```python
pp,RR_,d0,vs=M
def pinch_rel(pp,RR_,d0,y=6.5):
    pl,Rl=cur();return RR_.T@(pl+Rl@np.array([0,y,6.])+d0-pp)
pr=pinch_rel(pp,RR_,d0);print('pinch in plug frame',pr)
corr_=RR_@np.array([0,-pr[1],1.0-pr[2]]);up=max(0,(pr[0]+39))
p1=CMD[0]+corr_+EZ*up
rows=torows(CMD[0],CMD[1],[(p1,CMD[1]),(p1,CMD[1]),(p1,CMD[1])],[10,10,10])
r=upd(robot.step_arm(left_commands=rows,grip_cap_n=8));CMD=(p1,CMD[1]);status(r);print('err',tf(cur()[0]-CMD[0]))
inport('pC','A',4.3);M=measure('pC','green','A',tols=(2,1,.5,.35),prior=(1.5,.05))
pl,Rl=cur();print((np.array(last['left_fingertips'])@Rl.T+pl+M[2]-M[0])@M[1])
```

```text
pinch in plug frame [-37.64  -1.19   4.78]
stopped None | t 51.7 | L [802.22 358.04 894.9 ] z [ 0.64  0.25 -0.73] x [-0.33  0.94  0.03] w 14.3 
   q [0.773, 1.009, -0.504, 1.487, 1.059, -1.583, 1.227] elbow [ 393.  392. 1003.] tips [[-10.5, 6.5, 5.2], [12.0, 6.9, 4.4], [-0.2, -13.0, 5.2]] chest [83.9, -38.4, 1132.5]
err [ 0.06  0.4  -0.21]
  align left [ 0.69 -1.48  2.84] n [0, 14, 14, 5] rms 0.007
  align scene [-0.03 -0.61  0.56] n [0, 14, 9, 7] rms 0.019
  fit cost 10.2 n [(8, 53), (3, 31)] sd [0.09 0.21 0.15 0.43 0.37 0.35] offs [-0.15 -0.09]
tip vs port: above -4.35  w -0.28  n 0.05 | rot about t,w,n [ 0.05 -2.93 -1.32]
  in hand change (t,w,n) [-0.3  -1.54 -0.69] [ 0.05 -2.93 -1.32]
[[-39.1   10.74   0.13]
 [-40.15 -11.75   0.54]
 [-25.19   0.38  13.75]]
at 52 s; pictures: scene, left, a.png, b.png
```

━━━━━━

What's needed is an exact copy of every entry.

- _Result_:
```python
pp,RR_,d0,vs=M
def pinch_rel(pp,RR_,d0,y=6.5):
    pl,Rl=cur();return RR_.T@(pl+Rl@np.array([0,y,6.])+d0-pp)
pr=pinch_rel(pp,RR_,d0);print('pinch in plug frame',pr)
corr_=RR_@np.array([0,-pr[1],1.0-pr[2]]);up=max(0,(pr[0]+39))
p1=CMD[0]+corr_+EZ*up
rows=torows(CMD[0],CMD[1],[(p1,CMD[1]),(p1,CMD[1]),(p1,CMD[1])],[10,10,10])
r=upd(robot.step_arm(left_commands=rows,grip_cap_n=8));CMD=(p1,CMD[1]);status(r);print('err',tf(cur()[0]-CMD[0]))
inport('pC','A',4.3);M=measure('pC','green','A',tols=(2,1,.5,.35),prior=(1.5,.05))
pl,Rl=cur();print((np.array(last['left_fingertips'])@Rl.T+pl+M[2]-M[0])@M[1])
```

```text
pinch in plug frame [-37.64  -1.19   4.78]
stopped None | t 51.7 | L [802.22 358.04 894.9 ] z [ 0.64  0.25 -0.73] x [-0.33  0.94  0.03] w 14.3 
   q [0.773, 1.009, -0.504, 1.487, 1.059, -1.583, 1.227] elbow [ 393.  392. 1003.] tips [[-10.5, 6.5, 5.2], [12.0, 6.9, 4.4], [-0.2, -13.0, 5.2]] chest [83.9, -38.4, 1132.5]
err [ 0.06  0.4  -0.21]
  align left [ 0.69 -1.48  2.84] n [0, 14, 14, 5] rms 0.007
  align scene [-0.03 -0.61  0.56] n [0, 14, 9, 7] rms 0.019
  fit cost 10.2 n [(8, 53), (3, 31)] sd [0.09 0.21 0.15 0.43 0.37 0.35] offs [-0.15 -0.09]
tip vs port: above -4.35  w -0.28  n 0.05 | rot about t,w,n [ 0.05 -2.93 -1.32]
  in hand change (t,w,n) [-0.3  -1.54 -0.69] [ 0.05 -2.93 -1.32]
[[-39.1   10.74   0.13]
 [-40.15 -11.75   0.54]
 [-25.19   0.38  13.75]]
at 52 s; pictures: scene, left, a.png, b.png
```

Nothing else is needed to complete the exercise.